I due autori del pezzo, Bernadette Sauvaget e Willy Le Devin, parlano del finanziamento dei luoghi di culto musulmani come “un soggetto tabù” e allo stesso tempo “un’ipocrisia francese”, nonostante sia Hollande sia Valls lo considerino un “non-soggetto”. Tuttavia, in seno al Parito socialista, non tutti tengono la bocca cucita a proposito. È il caso di Malek Boutih, deputato dell’Essonne e da sempre allergico al pensiero unico che regna nel suo partito, che nel gennaio scorso aveva rischiato di farsi cacciare per aver denunciato i patti scellerati tra gli “eletti locali corrotti del Ps” e gli “islamonazisti delle cité”. Lo stesso ha fatto un altro deputato socialista di spicco come Razzy Hammadi, che su I-Télé ha attaccato le “vigliaccherie” di “alcuni eletti locali che hanno negoziato la costruzione di moschee in cambio del voto” delle comunità musulmane.
[**Video_box_2**]Un ex ministro contattato da Libération ammette senza remore che è stato obbligato a “bidouiller”, cioè a trafficare per portare a termine la costruzione della moschea nella sua città, sia per quanto riguarda l’“interpretazione” della legge sulla laicità del 1905, sia per la ricerca del finanziamento. Finanziamento che, come per la quasi totalità delle moschee esistenti in Francia e di quelle in fase di costruzione, ha necessitato l’apporto di fondi esteri, provenienti per la maggior parte dal Marocco, dall’Algeria e dalla Turchia. Paesi, che oltre a fornire i soldi per costruire materialmente i luoghi di culto musulmani, forniscono anche i loro imam, tramite accordi siglati con Parigi, garantendone lo stipendio.

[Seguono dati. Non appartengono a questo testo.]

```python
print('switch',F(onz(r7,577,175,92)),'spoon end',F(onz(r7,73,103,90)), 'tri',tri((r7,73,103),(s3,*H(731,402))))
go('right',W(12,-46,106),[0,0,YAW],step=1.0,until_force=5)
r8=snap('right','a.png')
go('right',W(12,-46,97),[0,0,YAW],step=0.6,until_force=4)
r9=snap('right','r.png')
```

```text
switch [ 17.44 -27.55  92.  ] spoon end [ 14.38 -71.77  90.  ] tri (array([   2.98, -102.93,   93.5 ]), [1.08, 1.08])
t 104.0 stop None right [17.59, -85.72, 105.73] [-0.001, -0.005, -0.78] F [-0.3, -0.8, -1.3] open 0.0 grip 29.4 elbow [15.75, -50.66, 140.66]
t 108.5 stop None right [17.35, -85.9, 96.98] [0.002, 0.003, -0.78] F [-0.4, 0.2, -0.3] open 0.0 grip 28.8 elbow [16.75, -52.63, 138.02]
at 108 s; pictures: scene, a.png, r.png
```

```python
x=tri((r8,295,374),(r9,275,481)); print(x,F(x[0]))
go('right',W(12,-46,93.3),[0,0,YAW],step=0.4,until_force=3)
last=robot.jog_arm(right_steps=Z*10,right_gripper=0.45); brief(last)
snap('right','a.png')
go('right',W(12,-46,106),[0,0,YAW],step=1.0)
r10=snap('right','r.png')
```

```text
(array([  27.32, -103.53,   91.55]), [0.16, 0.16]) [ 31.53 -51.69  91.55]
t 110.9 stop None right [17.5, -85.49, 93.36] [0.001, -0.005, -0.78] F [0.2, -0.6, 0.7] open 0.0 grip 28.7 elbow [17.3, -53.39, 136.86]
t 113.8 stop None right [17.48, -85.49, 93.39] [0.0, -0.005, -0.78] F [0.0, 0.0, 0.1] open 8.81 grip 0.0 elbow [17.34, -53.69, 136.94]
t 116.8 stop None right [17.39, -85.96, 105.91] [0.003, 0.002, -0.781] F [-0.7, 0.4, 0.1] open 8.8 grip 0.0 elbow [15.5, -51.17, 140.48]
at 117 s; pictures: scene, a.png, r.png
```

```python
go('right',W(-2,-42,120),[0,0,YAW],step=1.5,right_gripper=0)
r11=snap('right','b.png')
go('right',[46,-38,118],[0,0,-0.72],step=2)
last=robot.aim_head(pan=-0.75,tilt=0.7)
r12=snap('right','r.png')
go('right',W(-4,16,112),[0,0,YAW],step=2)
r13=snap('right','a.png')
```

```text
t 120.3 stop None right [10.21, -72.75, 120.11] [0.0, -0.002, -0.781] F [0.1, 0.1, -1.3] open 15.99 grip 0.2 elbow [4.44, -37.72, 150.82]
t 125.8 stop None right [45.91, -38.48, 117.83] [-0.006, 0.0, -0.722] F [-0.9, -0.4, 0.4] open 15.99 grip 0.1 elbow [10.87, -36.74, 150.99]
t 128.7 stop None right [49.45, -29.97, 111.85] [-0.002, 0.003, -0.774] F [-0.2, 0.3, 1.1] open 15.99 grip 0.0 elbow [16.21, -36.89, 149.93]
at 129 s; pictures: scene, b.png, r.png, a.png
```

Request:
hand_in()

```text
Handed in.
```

“I 350 progetti di luoghi di culto musulmani in corso necessitano un miliardo di euro di finanziamenti. Le intense collette durante il ramadan, le elemosine durante la grande preghiera del venerdì, il sostegno degli imprenditori edili musulmani, le quote (molto in voga in questo momento) dei fedeli non sono sufficienti”, scrive Libé. Per questo si rivelano essenziali per ultimare i progetti di moschee le “donazioni estere”, sulla cui provenienza, permane la più totale incertezza e ambiguità. “Oggi non abbiamo alcuna informazione, e sottolineo alcuna, circa la maniera in cui i luoghi di culto che si costruiscono vengono finanziati e in primo luogo le moschee”, ha deto a Libé il senatore centrista (Udi) Hervé Maurey, recentemente autore di un rapporto sui luoghi di culto. “Nessuna regola di trasparenza è mai stata posta. Mettendo delle regole, sapremo finalmente chi finanzia e potremo allo stesso tempo capire perché e con che obiettivo”.